Brief Description of the Drawings
 The invention will be better understood with the aid of the description of an embodiment given by way of example and illustrated by the Figures, in which:
 Figure 1 is a bloc diagram of a system with a client-server architecture for font creation, distribution and storage according to the present invention.
 Figure 2 shows a bloc diagram of a prior art system for creating and sharing fonts.
 Figure 3 shows a flow diagram of a method according to the invention, for creating and sharing fonts in order to use them in messages.
 Figure 4 shows a flow diagram of an alternate method according to the invention for creating and sharing fonts in order to use them in messages.
 Figure 5 shows a flow diagram of a method for creating, processing and using personalized fonts through a service server, according to the prior art.
 Figure 6 shows a flow diagram of another alternate method according to the invention for creating, processing and using personalized fonts from guides.
 Figure 7 shows a possible embodiment of a font creation interface with multiple input sources for font creation, according to the present invention.  Figures 8a to 8f show different input sources for font creation.
[00071 ] Figure 9 shows a possible embodiment of the glyph assignment of multiple input sources according to the present invention.
 Figures 10a and 10b show a screen copy and a partial screen copy for illustrating an embodiment of graphical user interface (GUI) used for segmenting the glyphs and assisting the segmented glyphs with a character, according to the present invention.

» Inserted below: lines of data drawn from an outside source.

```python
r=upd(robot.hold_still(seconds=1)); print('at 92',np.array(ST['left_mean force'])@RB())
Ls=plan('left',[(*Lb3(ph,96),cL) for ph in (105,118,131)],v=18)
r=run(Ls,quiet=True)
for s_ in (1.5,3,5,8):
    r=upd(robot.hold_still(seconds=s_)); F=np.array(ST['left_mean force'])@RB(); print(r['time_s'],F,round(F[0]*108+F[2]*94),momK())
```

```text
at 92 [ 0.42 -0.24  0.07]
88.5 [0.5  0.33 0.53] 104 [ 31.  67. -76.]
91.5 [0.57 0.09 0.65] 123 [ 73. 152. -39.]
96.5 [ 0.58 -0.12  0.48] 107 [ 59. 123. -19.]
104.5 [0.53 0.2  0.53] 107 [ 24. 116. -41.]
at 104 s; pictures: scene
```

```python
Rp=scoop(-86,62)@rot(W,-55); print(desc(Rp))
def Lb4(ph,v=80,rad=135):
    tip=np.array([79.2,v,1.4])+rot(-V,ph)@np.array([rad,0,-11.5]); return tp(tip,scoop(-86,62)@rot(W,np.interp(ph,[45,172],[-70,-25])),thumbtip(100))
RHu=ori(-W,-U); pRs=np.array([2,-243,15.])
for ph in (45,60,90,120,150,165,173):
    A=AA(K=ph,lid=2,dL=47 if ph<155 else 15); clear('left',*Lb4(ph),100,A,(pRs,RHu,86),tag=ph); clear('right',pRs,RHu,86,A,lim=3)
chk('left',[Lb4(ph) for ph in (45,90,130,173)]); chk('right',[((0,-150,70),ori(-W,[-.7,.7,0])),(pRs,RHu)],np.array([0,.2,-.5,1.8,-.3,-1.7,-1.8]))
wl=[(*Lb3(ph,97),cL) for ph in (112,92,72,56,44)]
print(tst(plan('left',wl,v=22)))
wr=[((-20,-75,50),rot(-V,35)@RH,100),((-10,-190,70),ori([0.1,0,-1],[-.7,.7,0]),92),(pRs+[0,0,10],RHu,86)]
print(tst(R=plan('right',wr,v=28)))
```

Detailed Description of possible embodiments of the Invention
 For understanding purposes, a definition of the following words as they are used in this document is provided:
A letter corresponds to a single alphanumerical or non alphanumerical character, to a symbol, pictogram, etc. A word is a series of letters which may or may not be visually inter-connected. A word usually carries one meaning and is separated from other words by a word separator, for example by a space.
A glyph is an element of writing, i.e. a single portion of an image of a text which contributes to the meaning of what is written. A glyph may correspond to a portion of a letter, a complete letter, an alphanumerical character, a pictogram, a smiley, an emoticon, an ideogram, etc.
A ligature corresponds to two or more glyphs which are visually inter-connected, for example when two or more characters are joined in handwriting. The word text needs to be understood in its broad acceptation.
Basically, a text is an ordered set of letters, including alphanumerical or non alphanumerical characters, pictograms, and/or symbols.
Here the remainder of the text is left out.